Después de dejar arreglados los asuntillos domésticos, sale Aguirre de la casa todo ensangrentado para encontrarse a las tropas gubernamentales rodeándole. Y aquí el que se vanagloriaba de buscar la muerte reculó, pidiendo misericordia y los tres días preceptivos que la ley le daba para redactar un informe de lo ocurrido. Pero hete aquí que entre los hombres de De la Peña había un par de chaqueteros ex-marañones, que asustados ante la posibilidad de que se le diera tiempo al Loco para declarar, lo arcabucearon antes de que abriese más la boca. El primer disparo le dio en el brazo, ante lo que Aguirre exclamó “Mal tiro”. El segundo en el pecho; cayó el tirano diciendo “Este sí que es bueno”. Para poner un colofón adecuado a este carnaval sangriento, un soldado cortó la cabeza del Aguirre, y cogiéndola por la melena, la colgó del balcón de una casa ante el júbilo (y alivio) general.

De esta forma tan poco gloriosa fue como terminó la lucha libertaria contra el opresor centralista de nuestro entrañable psicópata, que se cobró con sus purgas unas 80 víctimas en total. Aparte los que después fueron condenados por haber participado en ella, porque esta historieta, más allá de las ingentes cantidades de anécdotas coloristas tipo Puerto Hurraco, enfadó muchísimo a Felipe II. Lógicamente, pues si bien era el producto del sueño de una mente sanguinaria y enferma, dejó bien a las claras el precario estado real del orgulloso y sobre el papel invencible Imperio de los Habsburgo españoles. El más extenso y rico de los reinos de Felipe estaba a merced de cualquier grupo de hombres armados lo suficientemente faltos de escrúpulos, como pronto iban a comprobar los abundantes enemigos de la Monarquía hispana. Estamos aún en la época anterior a las grandes fortificaciones defensivas, la explotación sistemática de la riqueza natural americana y la feroz guerra contra la piratería; la mayoría de fundaciones coloniales son modestos pueblos de varios cientos de vecinos casi completamente indefensos.

Por eso, todo aquél que firmó la famosa desnaturalización fue perseguido con saña por todo el continente y ejecutado por orden del rey (por ejemplo, nuestro gourmet Llamoso). Excepto quienes pudieron aportar pruebas en su favor, o mejor dicho tergiversar los hechos por falta de testigos incriminadores vivos, entre los que contamos al escribano Pedrarias de Almesto, que para fabricarse un alegato no tuvo mayor problema en plagiar la crónica de Francisco Vázquez, otro marañón, añadirle cuatro parrafitos y poner su nombre en el texto.
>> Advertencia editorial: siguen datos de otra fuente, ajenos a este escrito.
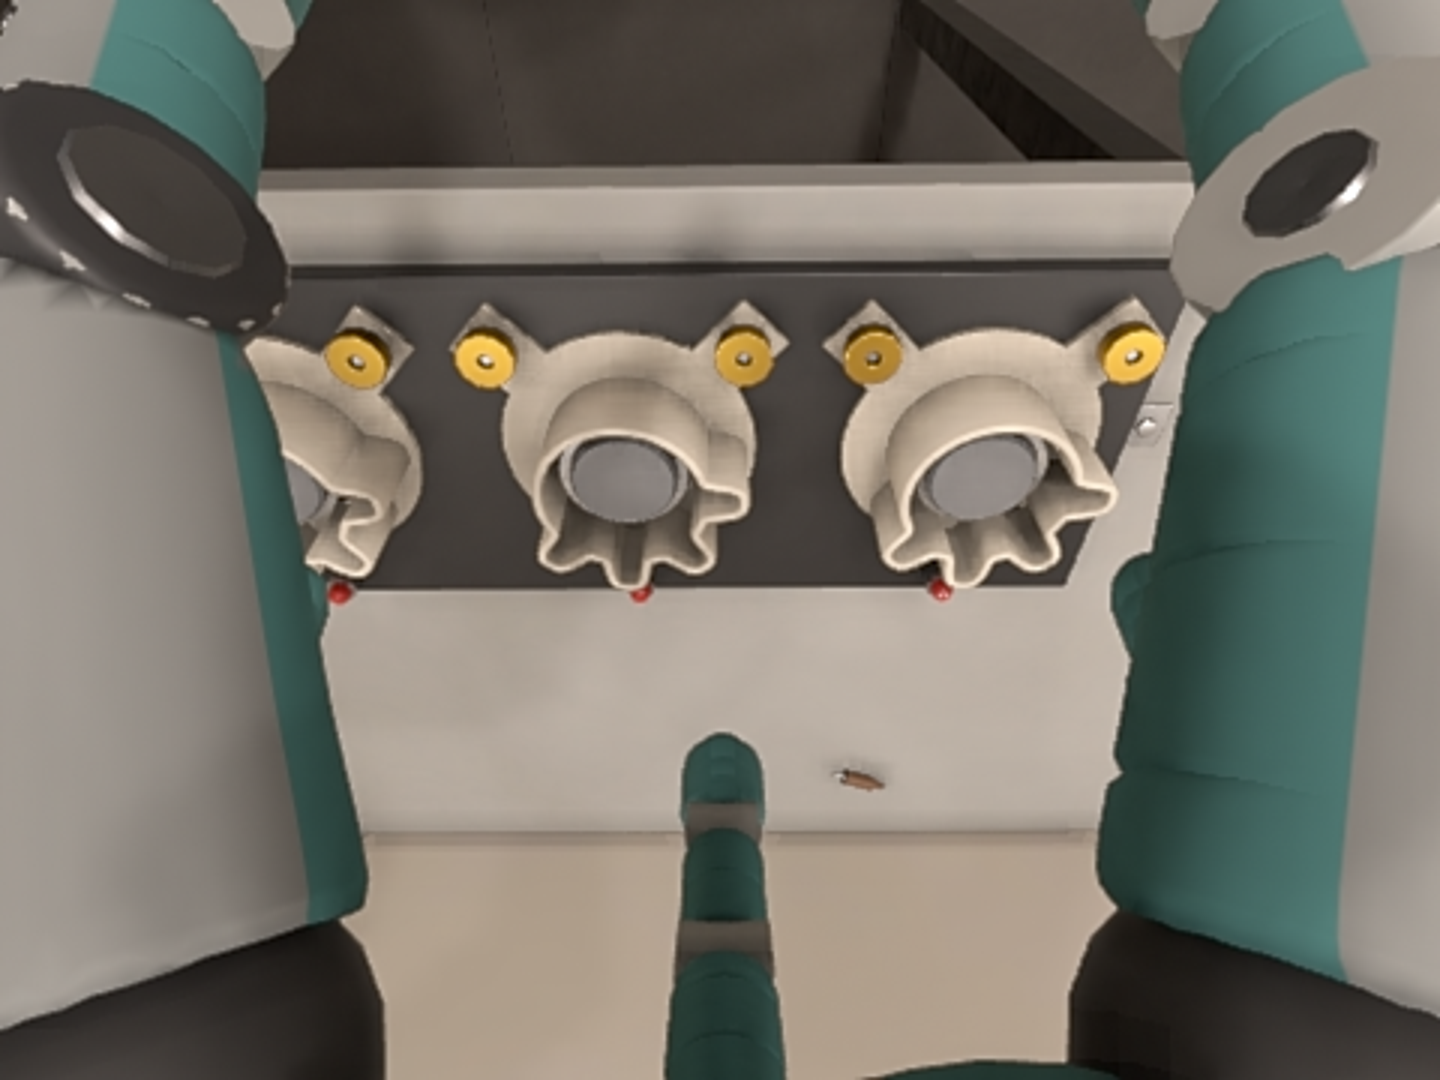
Se habrán dado cuenta de que se trata de una truculenta historia, y de que tenía yo razones sobradas para abrir la serie con este tremebundo personaje, pero seguro que tampoco se les ha escapado las posibles utilizaciones interesadas del relato. De hecho, yo mismo he tenido que ponerme un tope a los chistes sobre política vasca contemporánea, que no me digan que no se presta. Pero más allá de las chanzas, es una historia demasiado apetitosa para que pasara desapercibida a todo Padre de la Patria que se precie; nada menos que Simón Bolívar se hará eco del asunto, presentándola como la primera declaración de independencia de la historia de América. Qué más da que fuese la cobertura legal de una futura rapiña, que allí no hubiese ni “pueblo oprimido”, ni patrias ni nacionalismos. En política todo vale y el Libertador necesitaba seguramente un antecedente donde legitimarse. Como ven, la tontuna no tiene fronteras de espacio ni de tiempo. Ni tampoco los problemas mentales; no saben ustedes lo que me está costando decidirme por uno en concreto para escribir la siguiente entrega.